The acidic quality to the air warned Redding it was about to storm. The sky was exempt of tell-tale sounds: no lightening bolts or thunder. He recalled the forecast on the local weather station promise a dry week, not even sprinkles.
“What’s up with this weather, seriously?”
“Global warming,” Garrison joked. “Our glaciers are melting, polar bears are drowning, and next thing you know there won’t be a North Pole—and that means Santa Claus and his elves will sink to the bottom of the ocean.”
Redding rolled his eyes. “Shut up. I like Santa Claus.”
“It can’t be any weirder than finding Cal Unger’s body mutilated at the cemetery,” Garrison quipped. “He was torn from the inside out. It screams necrophilia. Ed Gein’s cousin is horny.”

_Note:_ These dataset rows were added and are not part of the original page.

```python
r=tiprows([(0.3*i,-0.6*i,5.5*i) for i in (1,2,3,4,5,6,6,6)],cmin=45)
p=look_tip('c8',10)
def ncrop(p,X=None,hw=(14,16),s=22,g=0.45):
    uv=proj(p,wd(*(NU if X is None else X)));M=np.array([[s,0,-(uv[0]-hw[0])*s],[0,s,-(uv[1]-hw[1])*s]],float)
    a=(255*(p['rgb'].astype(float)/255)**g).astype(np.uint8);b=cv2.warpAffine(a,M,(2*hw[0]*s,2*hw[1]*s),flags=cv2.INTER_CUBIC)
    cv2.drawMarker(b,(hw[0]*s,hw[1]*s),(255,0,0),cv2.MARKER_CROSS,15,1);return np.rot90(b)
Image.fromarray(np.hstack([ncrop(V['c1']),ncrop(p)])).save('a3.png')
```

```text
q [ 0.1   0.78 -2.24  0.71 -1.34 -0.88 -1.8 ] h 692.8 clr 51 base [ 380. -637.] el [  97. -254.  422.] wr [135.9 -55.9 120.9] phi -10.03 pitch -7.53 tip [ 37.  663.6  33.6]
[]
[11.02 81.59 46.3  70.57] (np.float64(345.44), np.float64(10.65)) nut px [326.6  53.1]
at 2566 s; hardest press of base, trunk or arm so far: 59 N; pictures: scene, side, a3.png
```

Redding was about to explode with laughter when something at the end of the road struck him odd. “You see a bridge?”
“No.”
“Exactly. We passed the sign half a mile ago. We should be seeing it any moment.” Redding squinted harder. He turned on the cruiser’s brights. “I can’t see anything,
the fog’s too thick.”
Then Redding braked hard after almost crashing into one of the steel pillars at the edge of the bridge. Stopping at a safe enough distance, he put the vehicle into park and stepped out. He immediately noticed he could see his breath. “Why’s it so cold?”

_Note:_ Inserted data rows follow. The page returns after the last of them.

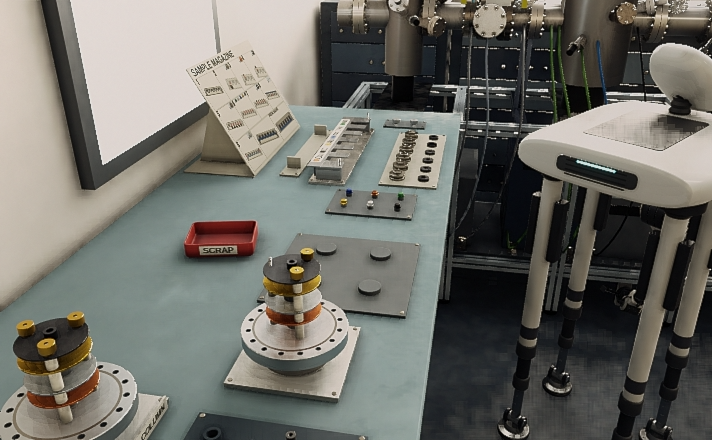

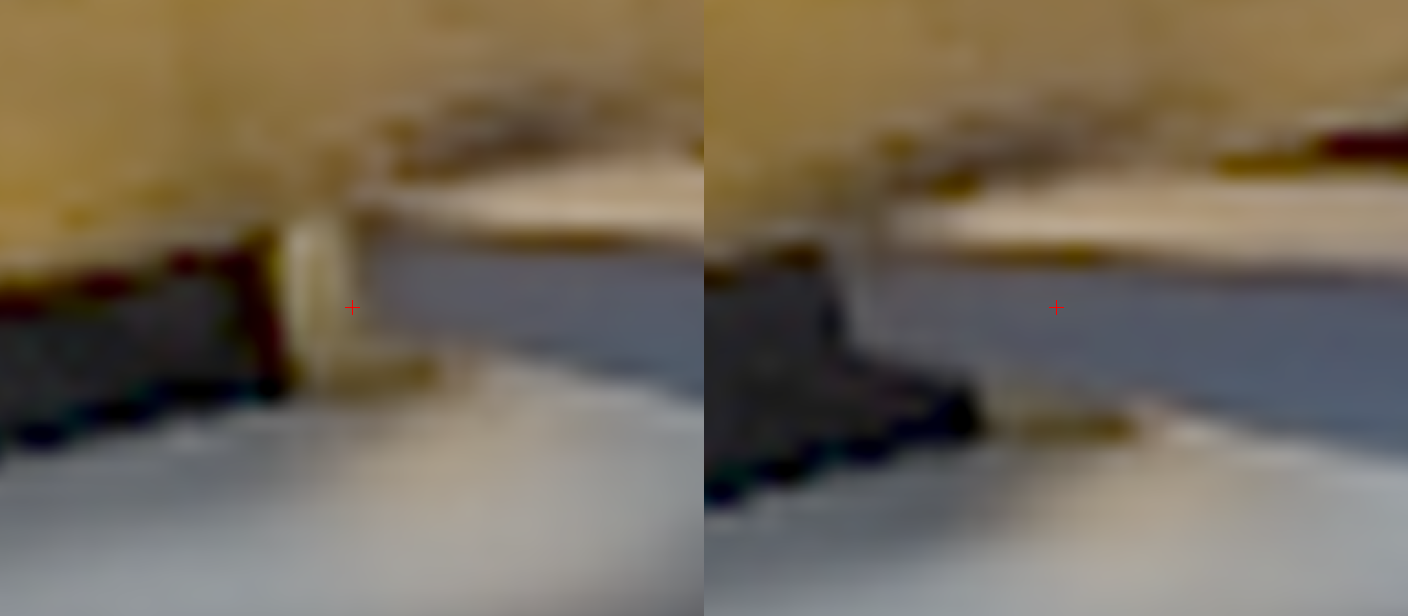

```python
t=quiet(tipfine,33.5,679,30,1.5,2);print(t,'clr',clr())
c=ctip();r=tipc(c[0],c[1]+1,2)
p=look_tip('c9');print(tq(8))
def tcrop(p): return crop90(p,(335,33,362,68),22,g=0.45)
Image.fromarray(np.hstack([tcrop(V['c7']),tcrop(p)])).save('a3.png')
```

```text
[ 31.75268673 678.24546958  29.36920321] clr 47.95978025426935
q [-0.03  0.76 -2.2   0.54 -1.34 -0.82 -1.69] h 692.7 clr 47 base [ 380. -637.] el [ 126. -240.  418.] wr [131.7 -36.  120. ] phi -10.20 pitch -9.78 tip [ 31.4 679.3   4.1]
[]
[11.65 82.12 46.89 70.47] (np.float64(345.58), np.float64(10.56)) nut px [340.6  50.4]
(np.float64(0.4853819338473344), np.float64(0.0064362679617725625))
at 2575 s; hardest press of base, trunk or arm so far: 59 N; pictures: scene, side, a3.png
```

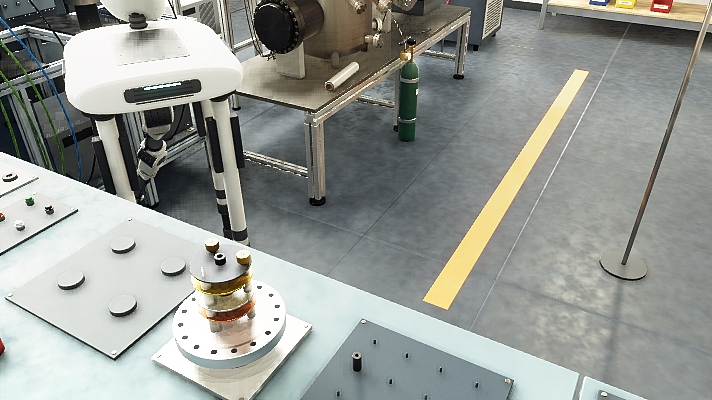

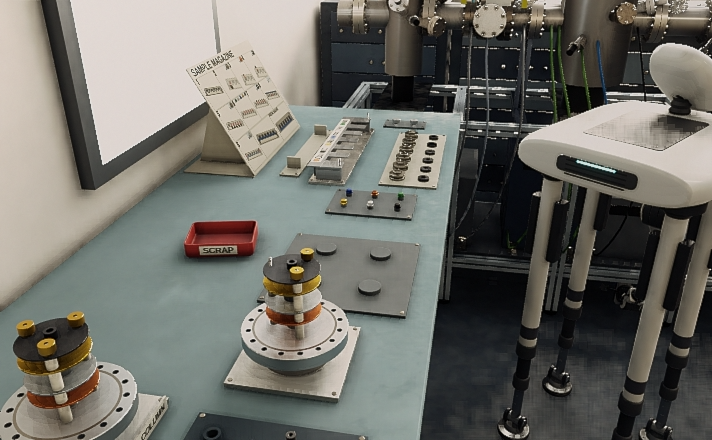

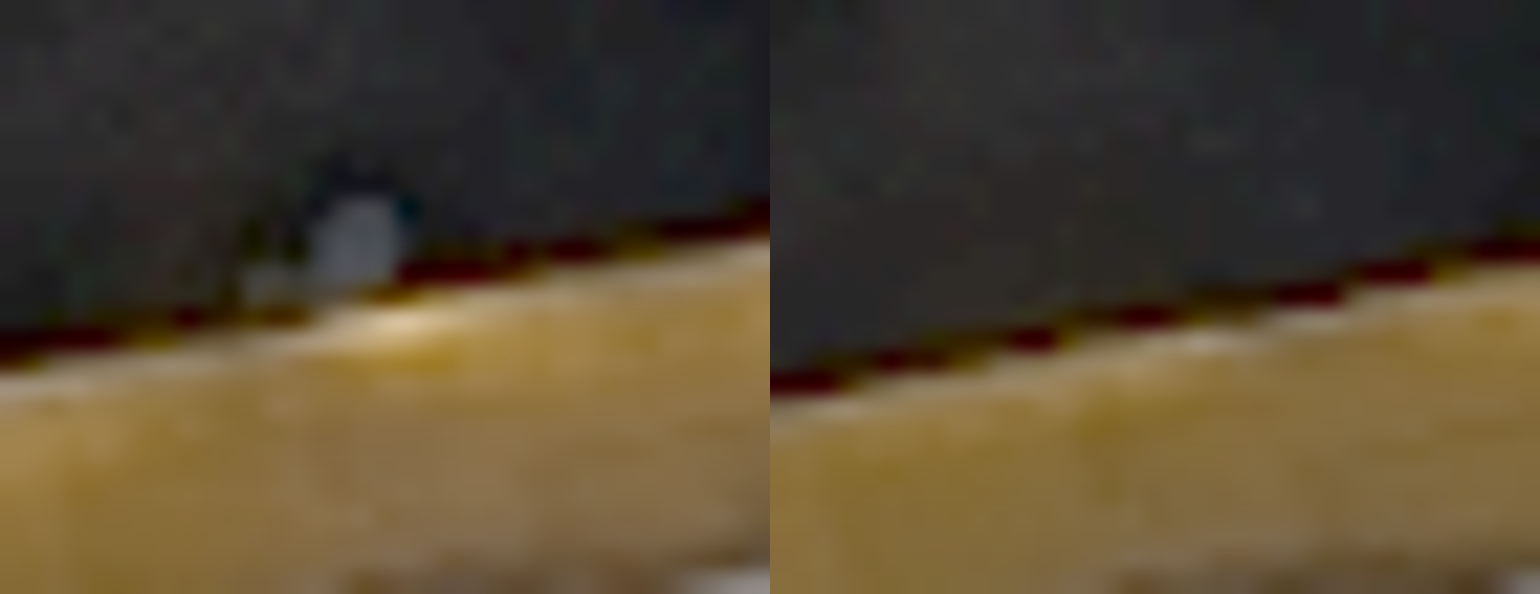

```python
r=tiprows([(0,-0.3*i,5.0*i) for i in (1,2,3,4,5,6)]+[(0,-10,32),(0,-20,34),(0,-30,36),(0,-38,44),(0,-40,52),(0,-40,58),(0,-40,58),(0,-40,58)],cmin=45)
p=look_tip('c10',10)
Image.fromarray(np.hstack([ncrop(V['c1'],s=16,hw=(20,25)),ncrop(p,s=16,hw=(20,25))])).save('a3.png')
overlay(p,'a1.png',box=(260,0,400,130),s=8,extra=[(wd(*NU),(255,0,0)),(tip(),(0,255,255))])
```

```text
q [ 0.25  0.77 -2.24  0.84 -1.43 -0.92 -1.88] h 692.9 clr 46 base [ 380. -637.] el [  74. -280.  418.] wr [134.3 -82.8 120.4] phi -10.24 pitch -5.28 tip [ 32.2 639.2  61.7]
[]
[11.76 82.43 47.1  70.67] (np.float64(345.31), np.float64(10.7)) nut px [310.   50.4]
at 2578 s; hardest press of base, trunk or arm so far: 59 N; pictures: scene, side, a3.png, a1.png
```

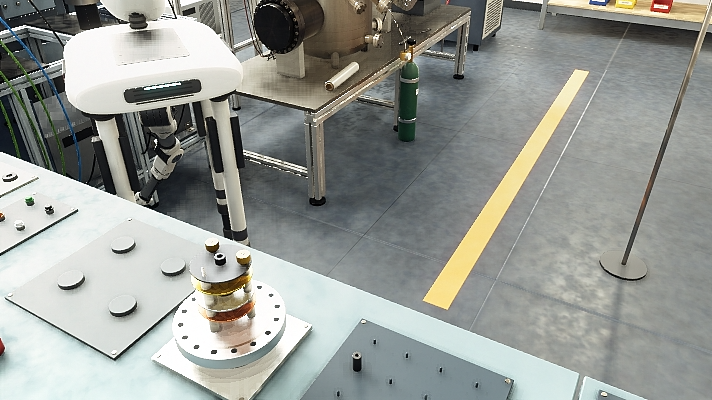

Garrison rushed to the bridge. “This thing is iced over. It’s at least a foot thick in ice. Impossible.”
“We can’t drive on this.” Redding stared at the bridge encapsulated in ice. They couldn’t view the entire bridge that was a quarter of a mile long; the fog was too thick. “I can’t even see five feet in front of me.”

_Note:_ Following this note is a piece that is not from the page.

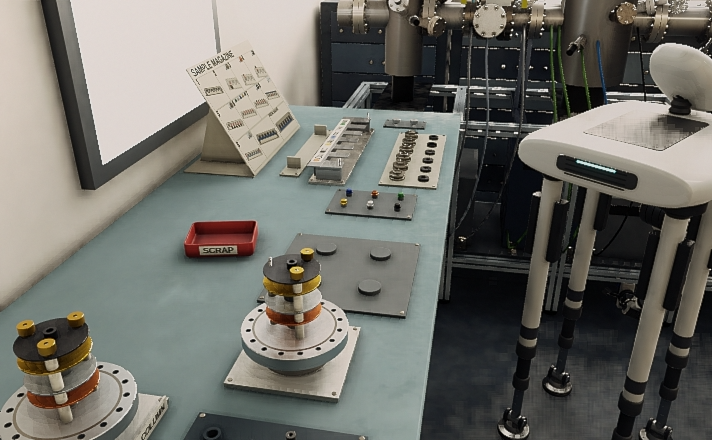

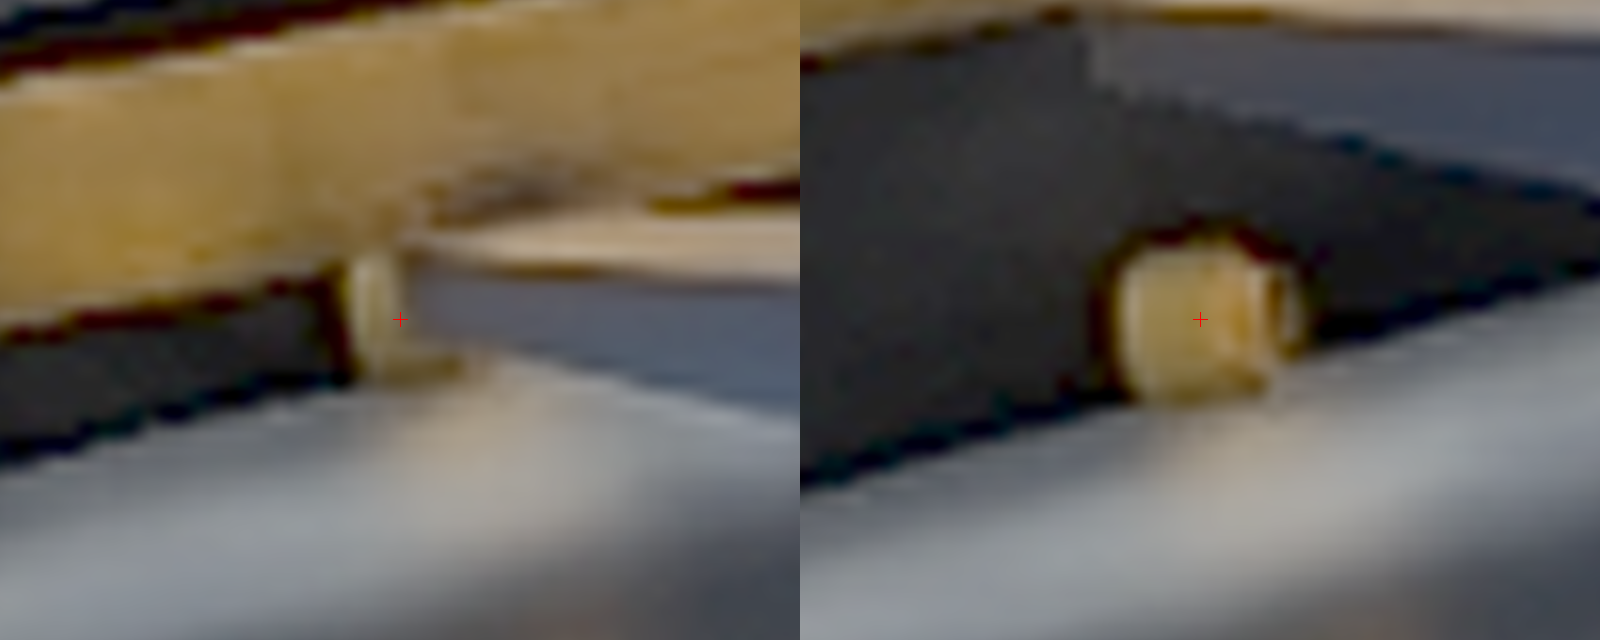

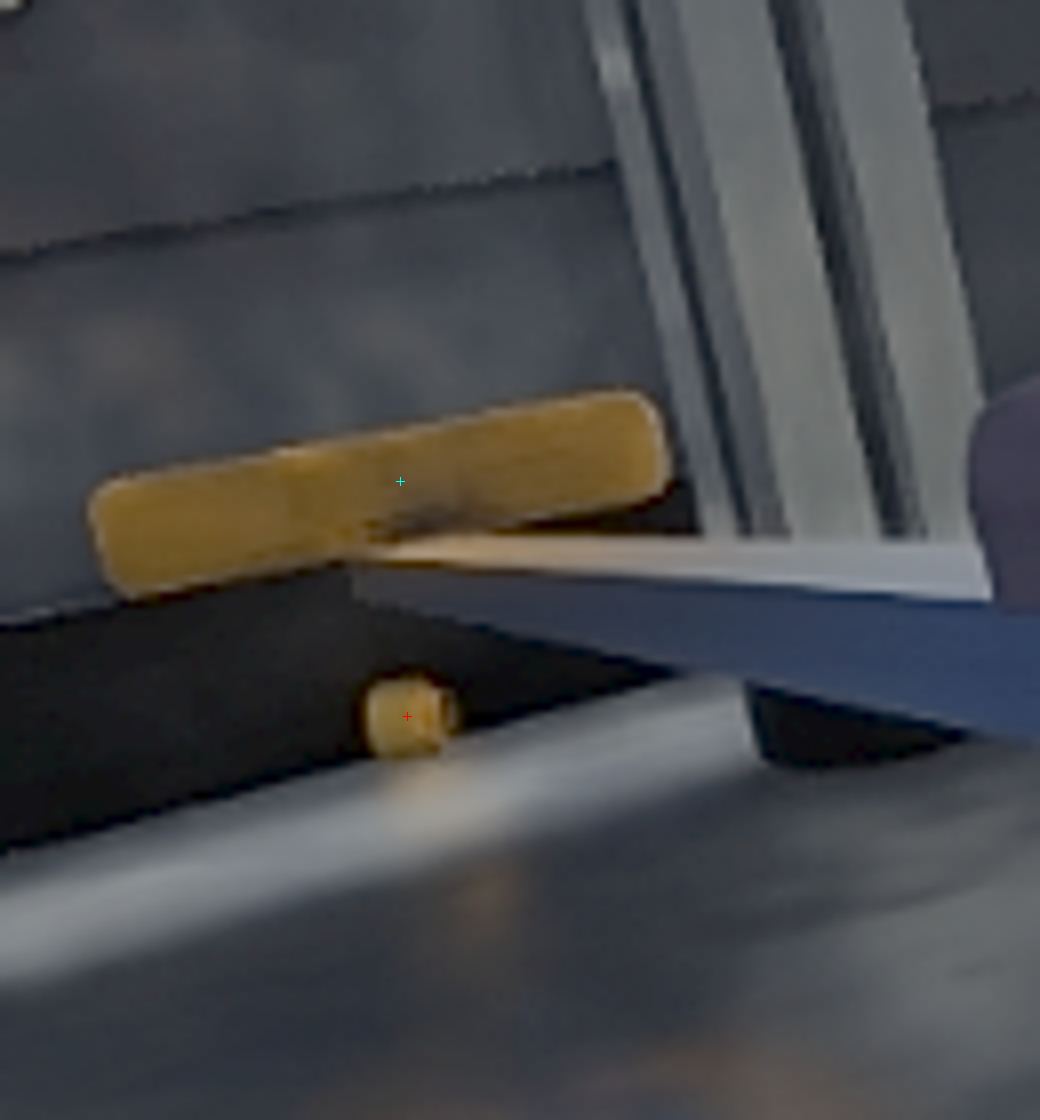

He studied the trees; they were shrouded in the same fog. Wisps of white blinded every landmark. Anderson Mills was invisible underneath the veil. It swirled and coagulated to create thicker sheets. The covering shifted and moved, almost breathed.
“How do you explain this? Should we try and drive across the bridge.”
Redding spoke his mind. “I have a bad feeling about this. Nobody answers their phone, there’s silence on the CB line. And now this frozen over bridge. I don’t know what to think about it.”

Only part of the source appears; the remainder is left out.